Monday, April 12, 2010

I still like it.

Connections




“No man is an island”- John Donne

It was the 16th of July. Partly cloudy was the prediction, heavy showers the reality. The weather man had had to call in sick to avoid dirty looks from the staff. Humidity was 28%, wind speed 32 km/h. The sun would set at 6:43, and would go by largely unnoticed.

Ellen stood on the train platform, her ticket held almost as tightly as her smile. Every day was a race to be won, and once again she was first in line. It was during these quiet mornings, as she observed new passengers, that her mind would fall into its fondest habit. Imagining what every passenger would look like having sex. Due to her job as a high-powered fashion magazine editor, Ellen often enjoyed imagining some rather famous pairings that one usually would never attempt when dressing. Karl Lagerfeld giving it up to Marc Jacobs. Tom Ford ravaging Stella McCartney. A rather unfortunate Manolo Blahnik being dominated by Vivienne Westwood. It was no wonder that Ellen, due to her imagined porn stash, was widely acclaimed for the most daring fashion pairings. Looking around slowly, she skipped over the rather portly balding man, and settled on the next subject for a new fantasy.

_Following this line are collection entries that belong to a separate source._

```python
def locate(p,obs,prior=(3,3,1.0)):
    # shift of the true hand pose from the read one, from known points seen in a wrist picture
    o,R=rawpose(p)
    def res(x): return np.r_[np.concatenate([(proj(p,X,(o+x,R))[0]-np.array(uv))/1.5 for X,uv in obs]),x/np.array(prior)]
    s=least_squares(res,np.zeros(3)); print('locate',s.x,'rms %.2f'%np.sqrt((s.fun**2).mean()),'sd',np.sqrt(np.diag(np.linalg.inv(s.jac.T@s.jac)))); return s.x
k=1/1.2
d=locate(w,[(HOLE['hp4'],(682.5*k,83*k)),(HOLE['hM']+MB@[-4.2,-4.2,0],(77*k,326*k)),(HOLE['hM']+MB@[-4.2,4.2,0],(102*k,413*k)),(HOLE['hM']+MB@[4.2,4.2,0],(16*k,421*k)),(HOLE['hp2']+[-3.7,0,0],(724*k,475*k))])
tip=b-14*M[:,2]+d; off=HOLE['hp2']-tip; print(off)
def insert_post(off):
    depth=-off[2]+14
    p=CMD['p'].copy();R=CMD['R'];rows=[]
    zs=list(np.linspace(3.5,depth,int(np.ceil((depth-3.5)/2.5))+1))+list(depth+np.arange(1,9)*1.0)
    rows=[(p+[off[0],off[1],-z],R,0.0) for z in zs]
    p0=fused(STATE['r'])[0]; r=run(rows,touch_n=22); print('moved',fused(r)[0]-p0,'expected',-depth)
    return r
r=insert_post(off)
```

The portly balding man eyed the kiosk. Did he have time to buy a packet before the train came in? If there was no time for The Ritual then there was no point. The sweets would be discarded. Herman reached into his pocket and felt around, had one escaped his fate? No such luck, he would have to buy a new packet. His palms grew sweaty at the thought. Yes, Herman was a jellybaby fetishist. He would first divide them into their various colour groups, ensuring that each held the same number. The excess were sacrificed. Then he would line them up, asking if they had any last words. They hardly ever did. Then, executioner-style, he would bite each one’s head off. Once The Ritual was done, Herman could finally sleep soundly, dreaming of a jellybaby genocide.

Marjorie eyed the sweaty man beside her, and considered changing seats. No, she thought to herself, I’m wedged into this one. So she calmed herself by applying yet another layer of fine powder to her already chalky face. Marjorie had been a Someone. A glowing-skinned, thin-bodied, red-lipped, fishnet-wearing Someone. But the Burlesque scene was not what it used to be, and after all the commotion that had followed her husband’s death she had chosen to keep a low profile. Which was not easy for a woman weighing 324 kilograms. Thank God she had majored in Crimonology, and knew the perfect murder weapon was one that would disappear. Which was why Marjorie had taken her husband on a romantic trip to Alaska and subsequently murdered him with an icycle. She had blamed in on a nearby polar bear, but the police had remained unconvinced. Which had led to her new life as a No one. As she guzzled her third full-cream milkshake of the morning, Marjorie reminded herself of one thing, nothing kept you invisible like layers of fat.

Paige was a slave to Lady Luck. She carried a rabbit’s foot in her pocket, a wishbone around her neck, and a golden four-leaved clover ring on her finger. She wished for love at 11:11, picked up every fallen penny, avoided the 13th floor of her office block, and loved the number 7 with all of her sad little hopeful heart. As she avoided yet another crack in the pavement, she thought to herself that it was Friday. She had better pick up some chow mein on the way home. That would give her a chance to stand by the lucky cats, and meticulously choose the perfect five fortune cookies for this week. Every Sunday, Paige would lay out each fortune on her bed and meditate upon each of them. She followed the lottery numbers they contained, accepted the promises of a windfall to come, and looked forward to the tall dark stranger that she should be running into every Tuesday. Paige thought to herself, If she could just follow her fortunes closely enough they would bring her the love and life that she deserved. Touch wood. 

Stefan was afraid. He had avoided the sweaty man on account of his fear of bald men, the intelligent-looking tight-smiled woman due to his fear of long words, the woman with the lottery ticket because of his fear of numbers, and had settled down next to the obese woman. Stefan was not afraid of fat people, in fact he felt rather comfortable around those who did not follow social conventions the way that Stefan did so religiously.  A failed writer, he hoped that fitting in with those around him would prevent them from sensing his failure. So he hid his pop culture-reference tattoos under long sleeves, his unusually amber eyes under thick glasses, and tried to channel all of his strangeness into online gaming. He wrote short stories on napkins in restaurants, and left them unautographed for customers to find. A round peg in a square hole, Stefan feigned corners and in his head attempted some innane smalltalk.

Now if Stefan had just taken the smalltalk inside his head, and attemped to verbalise the syllables that reverbated within it, he may have found that Marjorie was scared too. And if Herman had shared his jellybabies with Ellen, maybe they could have made the jellybabies have sex and then bite their heads off. And if Paige had shared a fortune cookie with Stefan, maybe they could have indulged each other’s oddities and appreciated each other for them. And maybe they would have all noticed each other, and known that they were not islands, they would have noticed the sun set at 6:43. Maybe.